Patients with type 1 diabetes are particularly vulnerable to severe hypoglycemic events while asleep at night (5). Unlike nondiabetic individuals, patients receiving therapy with fixed basal insulin replacement regimens are unable to automatically reduce insulin delivery and plasma insulin concentrations in response to falling plasma glucose levels. Since most patients with long-standing type 1 diabetes also lose the ability to mount a glucagon response to hypoglycemia (6), stimulation of epinephrine secretion is often the last line of defense to counteract the effects of insulin and to alert patients to low glucose levels (7). However, the release of epinephrine in response to hypoglycemia is markedly blunted during sleep at night in children and adults with and without diabetes (8,9). The Diabetes Research in Children Network demonstrated that the frequency of nocturnal hypoglycemia is increased twofold on nights after antecedent exercise (10), and continuous glucose monitoring studies have shown that low sensor glucose events at night are often prolonged (11). Indeed, in a case series, Buckingham et al. (12) demonstrated that low sensor glucose levels were detected 2–4 h prior to seizures in the middle of the night.
The introduction of new and improved sensor-augmented insulin pump systems has allowed a higher proportion of patients with type 1 diabetes to achieve target glucose and A1C levels with lower rates of severe hypoglycemia than those found in the DCCT (13–19).
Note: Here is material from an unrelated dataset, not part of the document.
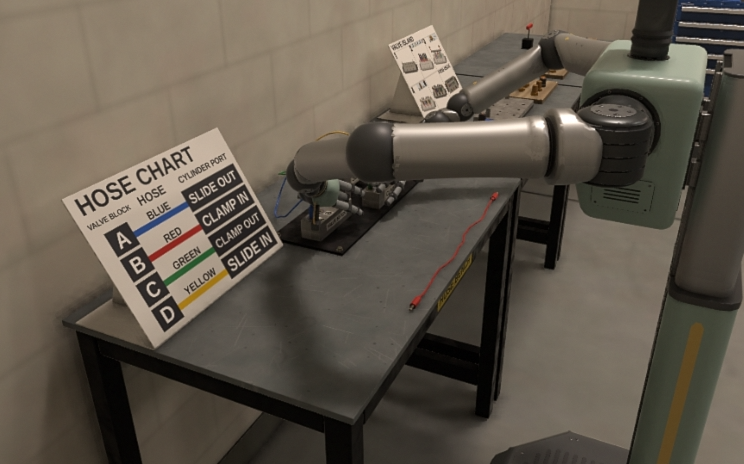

Moreover, such integrated systems offer the potential to “close the loop” of insulin administration by using computer algorithms to automatically adjust the rate of insulin infusion based on minute-to-minute changes in sensor glucose levels. Several studies have demonstrated the feasibility of this approach in inpatient clinical research center settings (20–29).
The first, relatively small step in the direction of a closed-loop system for outpatient treatment of type 1 diabetes has been achieved with the introduction of the MiniMed Paradigm Veo system (Medtronic, Northridge, CA). The low-glucose suspend feature of this sensor-augmented pump system allows the basal rate of the patient’s pump to be automatically suspended for up to 2 h if the patient fails to respond to the sensor’s low-glucose alarms. Recent standardized inpatient protocols and unstructured outpatient clinical use studies showed that the “low-glucose suspend” feature reduces the duration and severity of hypoglycemia without causing rebound hyperglycemia (30–34). In the recently published ASPIRE (Automation to Simulate Pancreatic Insulin Response) in-home study, which was a 3-month randomized outpatient trial comparing the use of the low-glucose suspend feature to sensor-augmented pump therapy, threshold-based pump suspensions led to a 30% reduction in nocturnal hypoglycemia without concomitant deterioration in glycemic control (35). Similarly, in the study by Ly et al. (36) use of the low-glucose suspend feature compared with pump-only treatment in a 6-month outpatient randomized trial led to a reduction in episodes of severe and moderate hypoglycemia. A potential concern related to the low-glucose suspend capability of sensor-augmented pumps is that suspension of basal insulin delivery for 2 h due to a failing sensor when the blood glucose levels are not actually low might lead to hyperglycemia and ketoacidosis. To address this question, the current study was designed and implemented to evaluate the effects of random nighttime suspensions of basal insulin infusion rates for 2 h even when blood glucose levels were not low.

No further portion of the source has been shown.